Zosherafatain "spent the next three years developing the concept and raising money through Kickstarter." After a successful Kickstarter campaign in August 2019 raised $65,000, production began in September 2019 in North Carolina, Texas, Mississippi, and Idaho; filming completed in December 2019.

==Episodes==

| No. | Title | Original release date |
| 1 | "North Carolina" | February 25, 2021 |
High school comes with enough struggles, but Ash also has to deal with painful gender dysphoria and a fear of simply going to the bathroom. But he still believes coming out as trans saved his life and is finding more strength each day.
| 2 | "Texas" | February 25, 2021 |
For Rebecca, a trans woman and Mexican immigrant living on the border, discrimination comes from many directions. Can she live freely in a state with one of the highest immigration detention rates?
| 3 | "Mississippi" | February 25, 2021 |
Meet the owner of the first trans-focused nonprofit in Mississippi. After her friend Mesha Caldwell was murdered for being trans, Evonné started her organization to help protect the trans community in a state that fails to do so.
| 4 | "Idaho" | February 25, 2021 |
Shane Ortega identifies as Two-Spirit, a Native term referring to a person with both a feminine and masculine spirit. The Idaho resident and retired Army veteran believes that trans rights are inextricably linked to the decolonization of America.

==Release==
The series was acquired by Topic, the streaming service for First Look Media, which acquired North American streaming rights to the series. Trans in Trumpland was released on February 25, 2021, on Topic, and is also available on Amazon Prime Video and Apple TV.

Though the series premiered after Trump was no longer President of the United States, Zosherafatain believes that the issues raised in the series regarding transgender policies will remain relevant in the future.

==Reception==

Trans in Trumpland has received critical acclaim.
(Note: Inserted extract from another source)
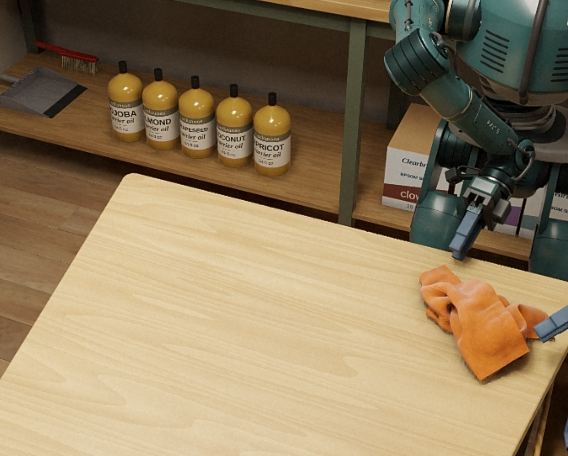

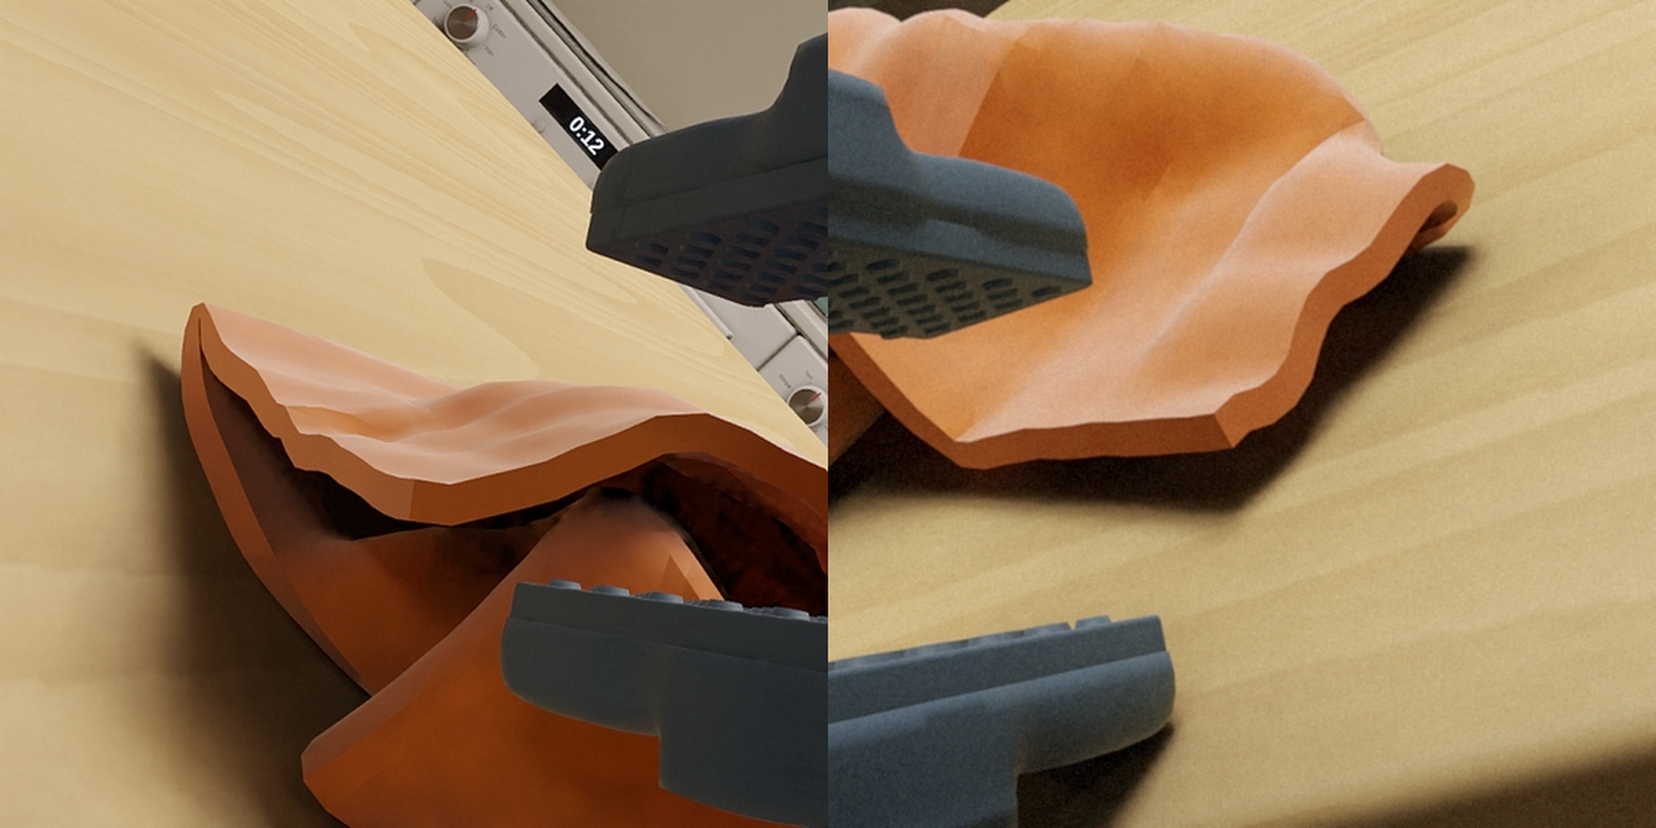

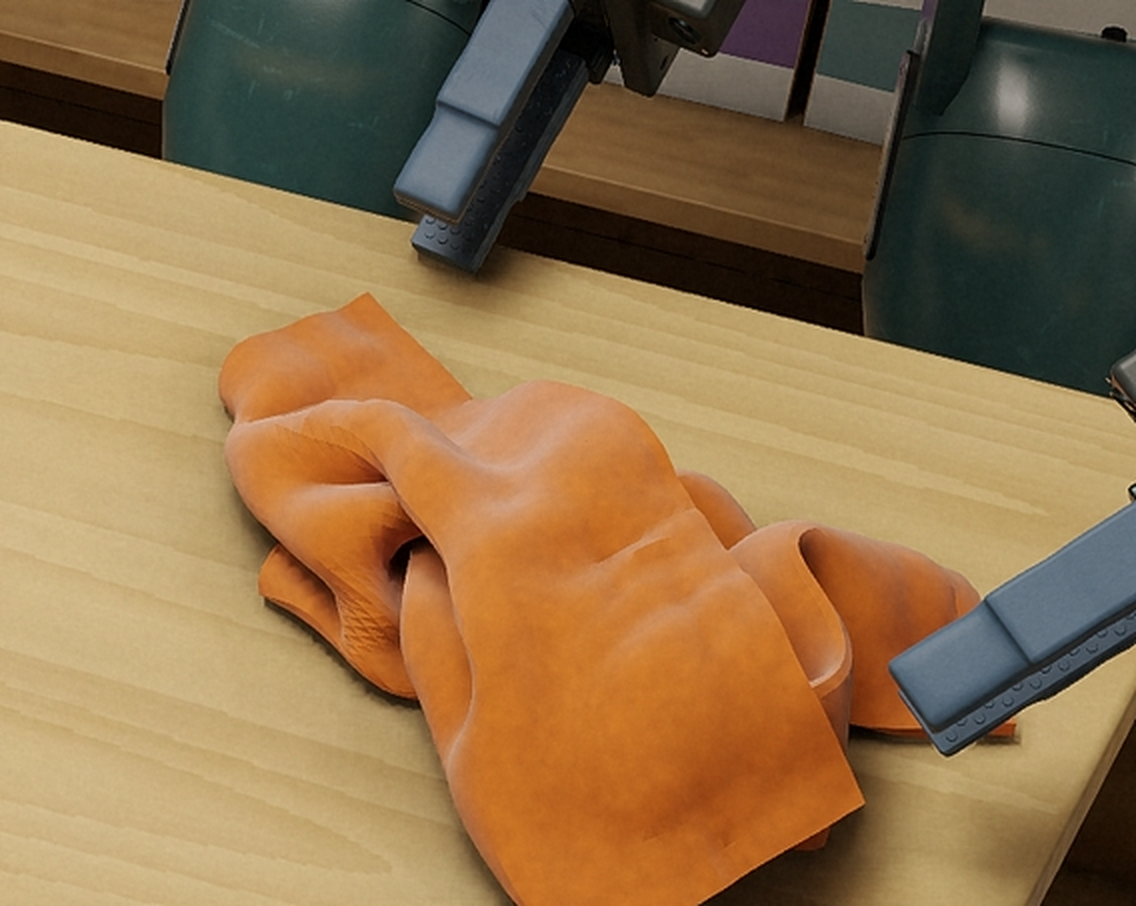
Allsion Shoemaker and Saloni Gajjar of The A.V. Club wrote that the series is "a step beyond negative headlines, offering a glimpse into the lived experience of those directly affected by laws such as the discriminatory HB2 bill, which prohibits trans people from using bathrooms and lockers that align with their gender identity, or the trans military ban," and "this docuseries is a heartfelt must-watch." Writing for Vogue, Liam Hess summarized the effectiveness of the series, stating, "the four stories come together to form a rich and moving tapestry, touching on how trans people across a range of intersectional identities have responded to the challenges of living under the Trump administration—as well as their hopes for and vision of the future." Benedict Nguyen of Vanity Fair called the series "a vital contribution to the trans media canon" but that the series "could have told more complex stories, covering an even wider breadth of experience or addressing the violence of Trump-era policies in more depth."

LGBTQ+ media strongly praised the series. Johnny Yates of PinkNews described Trans in Trumpland as "a powerful new documentary that puts the spotlight on transgender lives in the Trump era...everyone needs to watch it." Xoai Pham of Autostraddle stated, "rather than simply presenting the culture of violence, the series' creator Tony Zosherafatain delivered a resounding celebration of the relationships that sustain trans lives" and that "we are in a new wave of visionary trans filmmaking, with documentaries like Disclosure, feature films like Lingua Franca, and TV shows like Veneno. Remarkably, Trans in Trumpland is no exception."